A sobrecarga de atividades está afetando o desenvolvimento de várias crianças que precisam ter a infância de volta com urgência
Larissa Fonseca* Publicado em 15/09/2025, às 06h00
As necessidades das crianças e adolescentes de hoje não são diferentes das de qualquer outra geração. Eles precisam brincar, descansar, ter tempo livre, conviver, se movimentar, criar, imaginar. O que mudou não foi a infância em si, mas as condições que damos para que ela aconteça.
Vivemos em uma época em que muitos meninos e meninas passam o dia na escola, em período integral ou semi-integral, e ao saírem seguem direto para consultas, terapias e compromissos. Suas agendas se assemelham à de executivos, e o que sobra é um cérebro sobrecarregado, sem espaço para respirar. Nessas condições, não é de se estranhar que tantas crianças recebam diagnósticos de transtornos de atenção, comportamento ou aprendizagem.
O problema é que, em grande parte dos casos, não estamos diante de um cérebro que não consegue aprender, mas de um cérebro exausto, sem tempo para se recuperar. Uma criança pode passar horas estudando e, ainda assim, não conseguir fazer uma boa prova, simplesmente porque não teve descanso suficiente. E então o ciclo se repete: dificuldades são interpretadas como incapacidade, a criança passa a ser vista como “com problema”, surgem diagnósticos e, muitas vezes, a medicalização precoce.

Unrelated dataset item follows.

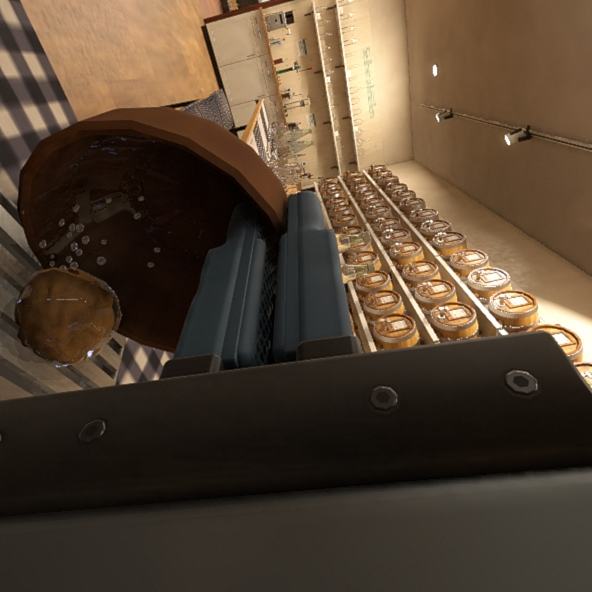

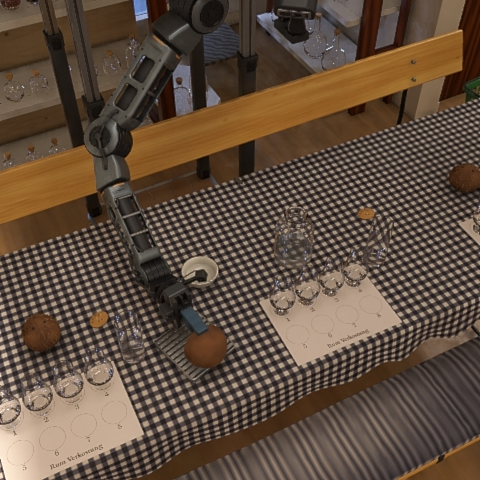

E mesmo em casa, a realidade não é muito diferente. Muitas crianças vivem em apartamentos fechados, com pouca convivência humana e excesso de interações com telas. Diante da televisão, do celular, do videogame ou de brinquedos que funcionam sozinhos, a criança assume sempre uma posição passiva. O resultado é que sobra pouco ou nenhum espaço para criatividade, para reflexão crítica, para leitura, para diálogos significativos e para experiências de convivência que são essenciais ao desenvolvimento humano.
Mas será que essas crianças realmente precisam de mais tarefas, mais especialistas, mais cobranças? Ou será que precisam, com urgência, de tempo de infância? Tempo para brincar no quintal, fazer arte, participar de atividades como escotismo, circo, música, esportes e simplesmente tempo ocioso, de não fazer nada, de deixar o cérebro respirar e se reorganizar.
Infância não é fase de alta performance. É fase de experimentação, de construção, de formação de bases emocionais e cognitivas que sustentarão todo o futuro. Quando roubamos das crianças a chance de viver isso, não apenas comprometemos sua saúde mental e física, como também diminuímos suas reais possibilidades de aprendizagem.
Precisamos resgatar a ideia de que ser criança envolve brincar, criar, descansar e conviver. Muitas das dificuldades que hoje se traduzem em diagnósticos e medicamentos poderiam ser prevenidas se devolvêssemos às crianças o direito básico de viver uma infância inteira.
*Larissa Fonseca é Pedagoga e NeuroPedagoga graduada pela USP, Pós Graduada em Psicopedagogia, Psicomotricidade e Educação Infantil. Autora do livro Dúvidas de Mãe.